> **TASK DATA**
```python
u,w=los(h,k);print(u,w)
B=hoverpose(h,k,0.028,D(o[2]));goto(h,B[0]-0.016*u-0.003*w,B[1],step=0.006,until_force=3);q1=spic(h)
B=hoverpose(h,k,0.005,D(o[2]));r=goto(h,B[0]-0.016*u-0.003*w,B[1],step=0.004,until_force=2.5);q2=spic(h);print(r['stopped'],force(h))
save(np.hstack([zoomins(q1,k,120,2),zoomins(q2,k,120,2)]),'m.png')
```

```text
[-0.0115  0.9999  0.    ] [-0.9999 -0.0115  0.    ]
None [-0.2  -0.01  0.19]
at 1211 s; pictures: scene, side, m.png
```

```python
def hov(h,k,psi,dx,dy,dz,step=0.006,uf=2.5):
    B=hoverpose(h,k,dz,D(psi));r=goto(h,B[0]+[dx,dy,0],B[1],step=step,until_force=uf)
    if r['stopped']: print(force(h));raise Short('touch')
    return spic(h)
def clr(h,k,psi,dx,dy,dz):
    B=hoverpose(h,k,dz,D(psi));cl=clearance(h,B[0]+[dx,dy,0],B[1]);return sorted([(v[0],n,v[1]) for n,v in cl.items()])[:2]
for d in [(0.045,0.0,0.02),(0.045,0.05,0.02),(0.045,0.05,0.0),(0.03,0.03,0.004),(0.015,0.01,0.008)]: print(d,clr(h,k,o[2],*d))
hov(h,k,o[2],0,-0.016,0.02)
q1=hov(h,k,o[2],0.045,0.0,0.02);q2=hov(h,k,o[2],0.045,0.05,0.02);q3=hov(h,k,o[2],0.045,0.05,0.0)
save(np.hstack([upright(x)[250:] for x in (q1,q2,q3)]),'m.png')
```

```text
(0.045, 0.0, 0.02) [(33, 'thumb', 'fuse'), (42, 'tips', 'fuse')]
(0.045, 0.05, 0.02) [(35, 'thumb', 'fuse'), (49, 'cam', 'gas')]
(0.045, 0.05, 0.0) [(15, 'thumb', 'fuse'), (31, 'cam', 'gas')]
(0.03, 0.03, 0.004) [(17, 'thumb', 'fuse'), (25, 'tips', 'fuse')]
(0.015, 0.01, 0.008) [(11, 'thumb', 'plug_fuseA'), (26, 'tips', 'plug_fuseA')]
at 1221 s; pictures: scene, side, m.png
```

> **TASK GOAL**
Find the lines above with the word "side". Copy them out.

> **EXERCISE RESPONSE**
at 1211 s; pictures: scene, side, m.png
at 1221 s; pictures: scene, side, m.png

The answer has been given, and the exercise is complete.